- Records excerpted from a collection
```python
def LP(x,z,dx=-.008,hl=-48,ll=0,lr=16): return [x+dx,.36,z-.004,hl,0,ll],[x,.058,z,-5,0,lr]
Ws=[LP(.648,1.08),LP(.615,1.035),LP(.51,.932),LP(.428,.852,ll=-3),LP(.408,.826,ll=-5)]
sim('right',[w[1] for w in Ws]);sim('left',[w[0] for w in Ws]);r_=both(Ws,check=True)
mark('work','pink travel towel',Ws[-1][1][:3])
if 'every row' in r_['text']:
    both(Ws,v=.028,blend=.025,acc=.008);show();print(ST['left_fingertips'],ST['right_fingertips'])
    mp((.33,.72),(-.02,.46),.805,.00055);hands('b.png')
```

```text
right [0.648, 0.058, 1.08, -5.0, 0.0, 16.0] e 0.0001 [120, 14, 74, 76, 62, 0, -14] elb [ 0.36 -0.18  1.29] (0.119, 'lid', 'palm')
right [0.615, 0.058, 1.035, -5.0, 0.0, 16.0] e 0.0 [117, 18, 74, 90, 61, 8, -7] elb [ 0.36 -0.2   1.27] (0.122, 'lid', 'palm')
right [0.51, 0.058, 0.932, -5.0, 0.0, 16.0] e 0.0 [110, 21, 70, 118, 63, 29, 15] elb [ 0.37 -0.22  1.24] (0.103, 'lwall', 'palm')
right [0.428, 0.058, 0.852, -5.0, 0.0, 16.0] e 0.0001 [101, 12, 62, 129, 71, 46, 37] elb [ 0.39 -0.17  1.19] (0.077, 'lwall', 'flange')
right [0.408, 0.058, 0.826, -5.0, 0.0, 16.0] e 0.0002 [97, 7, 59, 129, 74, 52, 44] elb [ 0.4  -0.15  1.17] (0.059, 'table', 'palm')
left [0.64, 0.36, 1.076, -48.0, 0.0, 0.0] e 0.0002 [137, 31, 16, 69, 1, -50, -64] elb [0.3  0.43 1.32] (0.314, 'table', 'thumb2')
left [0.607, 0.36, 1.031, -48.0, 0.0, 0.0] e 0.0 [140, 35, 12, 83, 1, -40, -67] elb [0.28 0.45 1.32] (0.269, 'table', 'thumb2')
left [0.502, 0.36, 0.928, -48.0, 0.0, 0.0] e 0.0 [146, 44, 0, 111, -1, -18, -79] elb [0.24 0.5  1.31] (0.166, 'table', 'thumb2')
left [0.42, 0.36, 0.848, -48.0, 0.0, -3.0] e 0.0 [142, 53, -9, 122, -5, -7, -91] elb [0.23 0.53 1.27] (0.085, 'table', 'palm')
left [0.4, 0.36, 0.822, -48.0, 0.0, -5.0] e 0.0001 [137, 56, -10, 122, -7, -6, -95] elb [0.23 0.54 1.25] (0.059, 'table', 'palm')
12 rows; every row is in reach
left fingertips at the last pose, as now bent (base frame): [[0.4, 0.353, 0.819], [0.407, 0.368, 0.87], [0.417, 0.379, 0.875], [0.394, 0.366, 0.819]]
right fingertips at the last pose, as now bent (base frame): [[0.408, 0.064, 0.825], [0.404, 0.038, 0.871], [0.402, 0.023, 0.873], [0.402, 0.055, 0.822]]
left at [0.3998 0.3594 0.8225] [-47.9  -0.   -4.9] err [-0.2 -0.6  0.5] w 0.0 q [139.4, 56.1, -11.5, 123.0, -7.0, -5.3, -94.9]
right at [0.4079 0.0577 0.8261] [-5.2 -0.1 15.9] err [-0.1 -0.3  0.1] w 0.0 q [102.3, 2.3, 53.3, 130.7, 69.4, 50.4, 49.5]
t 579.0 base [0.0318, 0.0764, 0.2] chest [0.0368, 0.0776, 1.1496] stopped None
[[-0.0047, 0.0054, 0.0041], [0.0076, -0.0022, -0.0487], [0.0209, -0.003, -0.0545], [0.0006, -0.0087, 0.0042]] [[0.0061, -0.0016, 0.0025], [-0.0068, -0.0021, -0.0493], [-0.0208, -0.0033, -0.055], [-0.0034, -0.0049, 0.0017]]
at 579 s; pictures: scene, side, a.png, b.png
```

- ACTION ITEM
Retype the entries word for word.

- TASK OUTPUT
```python
def LP(x,z,dx=-.008,hl=-48,ll=0,lr=16): return [x+dx,.36,z-.004,hl,0,ll],[x,.058,z,-5,0,lr]
Ws=[LP(.648,1.08),LP(.615,1.035),LP(.51,.932),LP(.428,.852,ll=-3),LP(.408,.826,ll=-5)]
sim('right',[w[1] for w in Ws]);sim('left',[w[0] for w in Ws]);r_=both(Ws,check=True)
mark('work','pink travel towel',Ws[-1][1][:3])
if 'every row' in r_['text']:
    both(Ws,v=.028,blend=.025,acc=.008);show();print(ST['left_fingertips'],ST['right_fingertips'])
    mp((.33,.72),(-.02,.46),.805,.00055);hands('b.png')
```

```text
right [0.648, 0.058, 1.08, -5.0, 0.0, 16.0] e 0.0001 [120, 14, 74, 76, 62, 0, -14] elb [ 0.36 -0.18  1.29] (0.119, 'lid', 'palm')
right [0.615, 0.058, 1.035, -5.0, 0.0, 16.0] e 0.0 [117, 18, 74, 90, 61, 8, -7] elb [ 0.36 -0.2   1.27] (0.122, 'lid', 'palm')
right [0.51, 0.058, 0.932, -5.0, 0.0, 16.0] e 0.0 [110, 21, 70, 118, 63, 29, 15] elb [ 0.37 -0.22  1.24] (0.103, 'lwall', 'palm')
right [0.428, 0.058, 0.852, -5.0, 0.0, 16.0] e 0.0001 [101, 12, 62, 129, 71, 46, 37] elb [ 0.39 -0.17  1.19] (0.077, 'lwall', 'flange')
right [0.408, 0.058, 0.826, -5.0, 0.0, 16.0] e 0.0002 [97, 7, 59, 129, 74, 52, 44] elb [ 0.4  -0.15  1.17] (0.059, 'table', 'palm')
left [0.64, 0.36, 1.076, -48.0, 0.0, 0.0] e 0.0002 [137, 31, 16, 69, 1, -50, -64] elb [0.3  0.43 1.32] (0.314, 'table', 'thumb2')
left [0.607, 0.36, 1.031, -48.0, 0.0, 0.0] e 0.0 [140, 35, 12, 83, 1, -40, -67] elb [0.28 0.45 1.32] (0.269, 'table', 'thumb2')
left [0.502, 0.36, 0.928, -48.0, 0.0, 0.0] e 0.0 [146, 44, 0, 111, -1, -18, -79] elb [0.24 0.5  1.31] (0.166, 'table', 'thumb2')
left [0.42, 0.36, 0.848, -48.0, 0.0, -3.0] e 0.0 [142, 53, -9, 122, -5, -7, -91] elb [0.23 0.53 1.27] (0.085, 'table', 'palm')
left [0.4, 0.36, 0.822, -48.0, 0.0, -5.0] e 0.0001 [137, 56, -10, 122, -7, -6, -95] elb [0.23 0.54 1.25] (0.059, 'table', 'palm')
12 rows; every row is in reach
left fingertips at the last pose, as now bent (base frame): [[0.4, 0.353, 0.819], [0.407, 0.368, 0.87], [0.417, 0.379, 0.875], [0.394, 0.366, 0.819]]
right fingertips at the last pose, as now bent (base frame): [[0.408, 0.064, 0.825], [0.404, 0.038, 0.871], [0.402, 0.023, 0.873], [0.402, 0.055, 0.822]]
left at [0.3998 0.3594 0.8225] [-47.9  -0.   -4.9] err [-0.2 -0.6  0.5] w 0.0 q [139.4, 56.1, -11.5, 123.0, -7.0, -5.3, -94.9]
right at [0.4079 0.0577 0.8261] [-5.2 -0.1 15.9] err [-0.1 -0.3  0.1] w 0.0 q [102.3, 2.3, 53.3, 130.7, 69.4, 50.4, 49.5]
t 579.0 base [0.0318, 0.0764, 0.2] chest [0.0368, 0.0776, 1.1496] stopped None
[[-0.0047, 0.0054, 0.0041], [0.0076, -0.0022, -0.0487], [0.0209, -0.003, -0.0545], [0.0006, -0.0087, 0.0042]] [[0.0061, -0.0016, 0.0025], [-0.0068, -0.0021, -0.0493], [-0.0208, -0.0033, -0.055], [-0.0034, -0.0049, 0.0017]]
at 579 s; pictures: scene, side, a.png, b.png
```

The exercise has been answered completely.